Reading The Royal Family's akin to viewing macabre masterpieces like the The Exorcist or Alien, watching with one eye open and one eye closed as the gross images elicit visceral reactions that shock and shock and shock some more, and just when you thought you'd become desensitized or too jaded and couldn't be shocked anymore, Vollman somehow shocks you worse again -- and that's a compliment (not a complaint) to Vollmann's show more genius documenting what in lesser hands would appear as exploitation or cheap titillation, rather than a gritty, streetwise, all-too-horrifically-real authenticity that propels his unblinking nightmarish narrative with absolute authority.

Don't confuse William T. Vollmann's royal family for the refined royal family residing in Buckingham Palace. Vollmann's royal family exists in various fringe netherworlds of San Francisco's Tenderloin District: an abandoned underground parking structure (home to the prostitute Queen who reigns over her Royal Family of prostitute apprentices and host of degenerate dealers, freaks, and johns), seedy bars and sleazier brothels fronted as run down motels reeking their rank semen stench out onto the filthy streets as far removed from the red carpets and gold awnings of a Ritz Carlton as Heaven is from Hell.

Sample sentence from The Royal Family so you know I'm not just full of stinking hyberbole:....

"This is the heart of it, the scared woman who does not want to go alone to the man any longer, because when she does, when she takes off her baggy dress, displaying to him rancid breasts each almost as big as his head, or no breasts, or mammectomized scar tissue taped over with old tennis balls to give her the right curves; when, vending her flesh, she stands or squats waiting, congealing the air firstly with her greasy cheesey stench of unwashed feet confined in week-old socks, secondly with her perfume of leotards and panties also a week old, crusted with semen and urine, brown-greased with the filth of alleys; thirdly with the odor of her dress also worn for a week, emblazoned with beer-spills and cigarette-ash and salted with the smelly sweat of sex, dread, fever, addiction -- when she goes to the man, and is accepted by him, when all these stinking skins of hers have come off (either quickly, to get it over with, or slowly like a big truck pulling into a weigh station because she is tired), when she nakedly presents her soul's ageing soul, exhaling from every pore physical and ectoplasmic her fourth and supreme smell which makes eyes water more than any queen of red onions -- rotten waxy smell from between her breasts, I said, bloody pissy shitty smell from between her legs, sweat-smell and underarm-smell, all blended into her halo, generalized sweetish smell of unwashed flesh; when she hunkers painfully down with her customer on a bed or a floor or in an alley, then she expects her own death."

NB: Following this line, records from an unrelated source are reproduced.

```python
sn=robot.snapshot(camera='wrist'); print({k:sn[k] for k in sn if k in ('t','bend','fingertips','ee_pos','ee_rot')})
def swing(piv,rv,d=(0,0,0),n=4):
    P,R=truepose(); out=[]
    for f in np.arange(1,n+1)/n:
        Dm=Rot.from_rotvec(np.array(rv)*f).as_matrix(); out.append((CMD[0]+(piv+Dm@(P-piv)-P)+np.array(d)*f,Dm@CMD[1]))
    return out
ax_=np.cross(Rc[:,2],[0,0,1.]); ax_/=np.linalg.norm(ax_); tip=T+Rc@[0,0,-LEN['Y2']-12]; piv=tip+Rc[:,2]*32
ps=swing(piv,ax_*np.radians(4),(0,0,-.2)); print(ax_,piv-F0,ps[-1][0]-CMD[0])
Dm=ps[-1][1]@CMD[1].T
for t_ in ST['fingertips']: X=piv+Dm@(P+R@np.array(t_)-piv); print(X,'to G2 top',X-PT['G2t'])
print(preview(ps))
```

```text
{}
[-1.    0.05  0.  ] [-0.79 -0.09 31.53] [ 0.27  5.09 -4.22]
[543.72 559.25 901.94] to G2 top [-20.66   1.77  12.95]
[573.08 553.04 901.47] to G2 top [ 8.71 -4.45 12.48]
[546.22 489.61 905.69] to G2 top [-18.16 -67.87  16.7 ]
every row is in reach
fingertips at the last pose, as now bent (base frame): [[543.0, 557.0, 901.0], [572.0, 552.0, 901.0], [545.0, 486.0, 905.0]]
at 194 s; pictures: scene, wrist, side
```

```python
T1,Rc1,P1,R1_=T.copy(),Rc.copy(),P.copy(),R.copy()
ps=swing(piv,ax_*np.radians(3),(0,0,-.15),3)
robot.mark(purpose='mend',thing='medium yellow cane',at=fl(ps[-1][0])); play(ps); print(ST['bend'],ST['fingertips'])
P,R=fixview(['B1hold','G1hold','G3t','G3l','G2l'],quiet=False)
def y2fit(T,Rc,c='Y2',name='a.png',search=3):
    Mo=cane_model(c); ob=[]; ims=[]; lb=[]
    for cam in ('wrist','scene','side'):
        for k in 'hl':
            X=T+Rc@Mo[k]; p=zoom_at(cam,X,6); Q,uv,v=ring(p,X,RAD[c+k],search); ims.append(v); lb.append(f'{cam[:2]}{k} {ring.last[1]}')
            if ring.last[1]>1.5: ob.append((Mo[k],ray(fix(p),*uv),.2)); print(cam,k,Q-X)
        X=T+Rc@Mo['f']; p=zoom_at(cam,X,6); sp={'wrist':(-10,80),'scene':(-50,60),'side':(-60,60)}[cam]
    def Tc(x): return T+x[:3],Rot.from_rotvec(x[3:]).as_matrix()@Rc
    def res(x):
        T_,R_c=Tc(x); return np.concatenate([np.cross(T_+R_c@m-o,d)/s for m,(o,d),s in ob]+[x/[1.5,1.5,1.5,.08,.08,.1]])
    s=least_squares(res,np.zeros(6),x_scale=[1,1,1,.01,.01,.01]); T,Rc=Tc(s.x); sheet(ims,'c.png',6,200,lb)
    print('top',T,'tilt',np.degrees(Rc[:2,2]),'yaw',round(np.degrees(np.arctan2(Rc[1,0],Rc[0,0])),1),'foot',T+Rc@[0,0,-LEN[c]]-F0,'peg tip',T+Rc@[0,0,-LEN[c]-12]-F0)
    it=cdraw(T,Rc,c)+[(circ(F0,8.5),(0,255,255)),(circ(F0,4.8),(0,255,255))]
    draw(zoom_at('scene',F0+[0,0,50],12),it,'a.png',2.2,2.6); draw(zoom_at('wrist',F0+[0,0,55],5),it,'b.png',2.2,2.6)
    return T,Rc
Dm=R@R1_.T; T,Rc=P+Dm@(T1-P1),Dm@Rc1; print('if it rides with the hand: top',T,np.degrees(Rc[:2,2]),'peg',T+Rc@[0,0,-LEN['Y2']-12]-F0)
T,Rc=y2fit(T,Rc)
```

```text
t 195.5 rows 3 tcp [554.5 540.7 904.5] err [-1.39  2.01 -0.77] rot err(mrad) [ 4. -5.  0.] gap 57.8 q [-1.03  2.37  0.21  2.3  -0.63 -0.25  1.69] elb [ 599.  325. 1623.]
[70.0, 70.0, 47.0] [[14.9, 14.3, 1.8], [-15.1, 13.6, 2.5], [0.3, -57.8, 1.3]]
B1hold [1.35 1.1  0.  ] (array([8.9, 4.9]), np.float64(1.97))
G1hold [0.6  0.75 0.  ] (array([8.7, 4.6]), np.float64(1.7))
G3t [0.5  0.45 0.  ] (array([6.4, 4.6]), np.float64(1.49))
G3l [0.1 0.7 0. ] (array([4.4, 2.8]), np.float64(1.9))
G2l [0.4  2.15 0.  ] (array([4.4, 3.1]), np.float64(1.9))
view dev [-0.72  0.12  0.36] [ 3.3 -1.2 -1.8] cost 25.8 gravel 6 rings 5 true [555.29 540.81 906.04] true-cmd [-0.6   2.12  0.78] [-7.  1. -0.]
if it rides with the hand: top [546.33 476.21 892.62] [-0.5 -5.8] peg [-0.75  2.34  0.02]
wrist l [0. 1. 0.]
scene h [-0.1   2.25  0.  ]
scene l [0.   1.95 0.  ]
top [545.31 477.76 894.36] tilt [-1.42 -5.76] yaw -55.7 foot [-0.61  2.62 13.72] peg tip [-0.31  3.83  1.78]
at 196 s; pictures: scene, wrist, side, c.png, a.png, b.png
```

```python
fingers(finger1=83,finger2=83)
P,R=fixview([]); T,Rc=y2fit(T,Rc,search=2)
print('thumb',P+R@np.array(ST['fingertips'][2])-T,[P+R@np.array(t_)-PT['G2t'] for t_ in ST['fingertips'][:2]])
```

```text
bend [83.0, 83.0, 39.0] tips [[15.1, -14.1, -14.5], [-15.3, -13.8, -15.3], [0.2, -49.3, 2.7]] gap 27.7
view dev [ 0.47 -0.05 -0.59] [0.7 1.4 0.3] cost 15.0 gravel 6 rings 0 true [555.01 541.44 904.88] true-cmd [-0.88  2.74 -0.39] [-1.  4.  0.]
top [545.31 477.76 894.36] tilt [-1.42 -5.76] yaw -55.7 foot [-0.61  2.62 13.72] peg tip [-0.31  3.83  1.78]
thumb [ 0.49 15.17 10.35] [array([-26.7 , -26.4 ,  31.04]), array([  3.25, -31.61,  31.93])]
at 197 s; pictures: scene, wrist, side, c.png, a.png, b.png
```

William T. Vollmann didn't simply research and imagine his Tenderloin Inferno as some novelists might do, sitting in a library or a safe home study in a comfy wing back chair; no, he lived, endured, his research literally on the Tenderloin streets. He hung with prostitutes for days on end, risking arrest (or worse) to accurately learn their slang and idiosyncratic syntax -- the street whore's lingo -- in order to see past the standard hooker stereotypes, to the hearts and humanity of these desperate, hurting, and victimized human beings - to the genuine godforsaken lives they truly lived. Once invited and allowed to remain in the inner sanctum of their harrowing existences, Vollmann made even the questionnable decision to smoke crack with them, to prove his mettle to them in their eyes, because he wanted to be deemed credible and get the whole truth and nothing but the truth out of them, and to not be perceived too as just another shallow invasive reporter with a camera and a deadline looking for higher ratings on the six 'o clock news. In so doing, Vollmann indisputedly got the ugly unsugarcoated story from his studies, and it is a vile story, it is beyond repugnant, so much so his publisher nearly wouldn't publish it. Vollmann, in fact, took less of an advance in order that not one word of the 774 page novel be excised by his editors. That's committment to an artistic cause. The seedy cover photograph of The Royal Family, featured on the 2000/2001 Penguin editions, displays an unflattering scene of three nude prostitutes, some of the very ones Vollmann lived with and interviewed. The photo, in fact, was taken by Vollmann himself. Vollmann's not your average novelist; he's much more ambitious and willing to take unheard of risks for the sake of his art, and The Royal Family's not your typical novelistic fare, not by a long shot, so enter at your own risk.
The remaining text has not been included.